A questo punto metto tre
puntini di sospensione: "...". A questo punto, "l'
opera" di Bataille non è ancora cominciata. Bataille non è uno
scrittore, non è un filosofo, non è un intellettuale come Caillois
(Annamaria Laserra), Bataille non è... Cos'è Bataille? Bataille è
una scrittura che esorcizza la pazzia, che registra le pulsazioni
profonde del secolo, che evoca i limiti di una civiltà... Bataille
non è il profeta dell'Impossibile", è l'impossibilità... Ci
accontentiamo? Ma noi siamo qui per "storicizzare"!
Alla tavola rotonda
finale, Georges Didi-Huberman ha evocato in uno straordinario
intervento due immagini in due testi di Bataille.
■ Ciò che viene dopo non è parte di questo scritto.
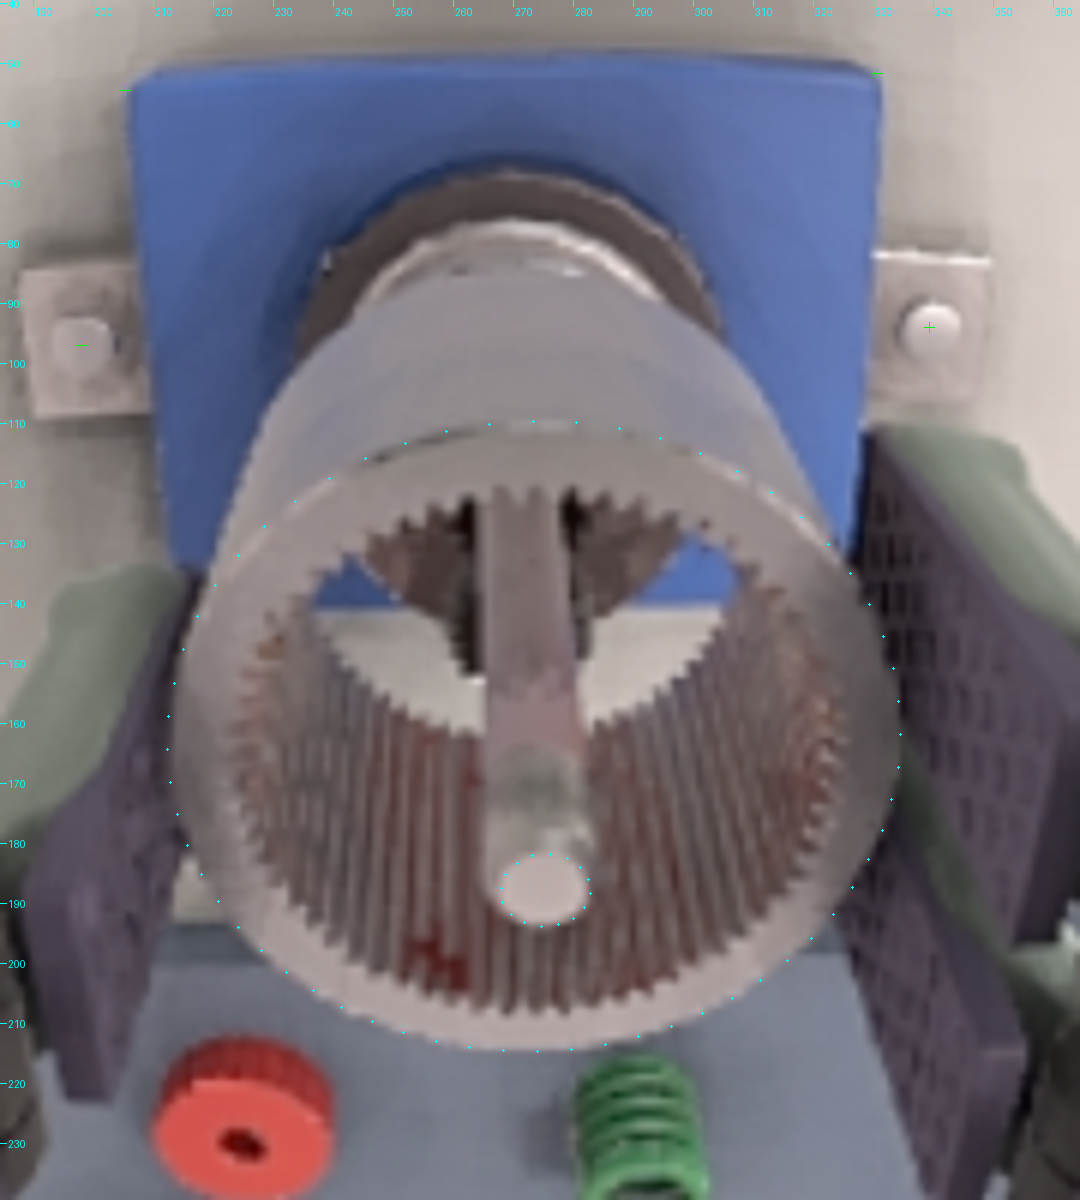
La prima è quella
della cattedrale di Reims come spazio materno e celeste. La seconda è
quella di un suppliziato cinese fatto a pezzetti, il cui interno (le
cui interiora) sono "il rovescio del cielo". Bataille è il
suppliziato cinese ed è, insieme, colui che ne esplora le interiora.
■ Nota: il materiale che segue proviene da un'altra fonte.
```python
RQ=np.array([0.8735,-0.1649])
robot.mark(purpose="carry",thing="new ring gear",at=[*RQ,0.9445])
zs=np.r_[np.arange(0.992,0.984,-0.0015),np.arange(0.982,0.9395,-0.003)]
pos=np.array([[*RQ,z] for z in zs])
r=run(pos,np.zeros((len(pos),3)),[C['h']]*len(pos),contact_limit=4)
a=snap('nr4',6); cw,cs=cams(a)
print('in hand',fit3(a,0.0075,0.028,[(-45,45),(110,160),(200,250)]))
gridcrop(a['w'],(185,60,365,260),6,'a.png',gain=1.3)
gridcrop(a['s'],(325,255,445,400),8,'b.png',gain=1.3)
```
Bataille è una piaga, è la piaga nel corpo di Cristo, quando Cristo
(Dio) è morto per la prima volta. Ma Bataille è anche colui che,
come Tommaso nel racconto agiografico, deve "vedere e toccare e
mettere il dito nella piaga fino al cuore", e che deve baciare
sulla bocca il lebbroso, e rigiocare il sacrificio di Cristo,
indefinitamente e senza un aldilà. Bataille è il Cristo sulla
croce, è il cadavere, è il morto putrefatto, in cui tutto è
putrefatto, tutto salvo la lingua, cioè la Lingua, il logos, il
discorso, il linguaggio...
È questo il paradosso di
Bataille: che ci sia ancora linguaggio, e che questo linguaggio sia
sempre ancora quello della ragione discorsiva, a cui si sfugge
soltanto, come notava infastidito il mio amico Federico Pietranera,
nell'estasi del "non-sapere". Ma anche nel non-sapere, non
si sfugge alla tortura del linguaggio: il non-sapere resta il sapere
del non-sapere. Il linguaggio è l'abisso, e Bataille è la vertigine
di quest' abisso... Puntini di sospensione. Finito. Pioggia.
Un "romanzo" di
Bataille: Le Mort, postumo. Edouard cade morto sui cuscini.
Marie è lì, col seno nudo, perché lui le aveva chiesto di
spogliarsi per poter morire. Finisce di spogliarsi: "Era folle e
nuda. Si precipitò all'esterno e corse nella notte sotto la bufera.
Le sue scarpe sbatterono nel fango e la pioggia grondò sopra di
lei...". Marie entra in una sordida locanda, beve Calvados con
un fattore infangato, agguanta il cazzo di un ubriacone..., si getta
totalmente nella depravazione (nella trasgressione) totale, e alla
fine si suicida, nuda, prima che un "conte" nano la possa
possedere, nella pioggia priva di aldilà.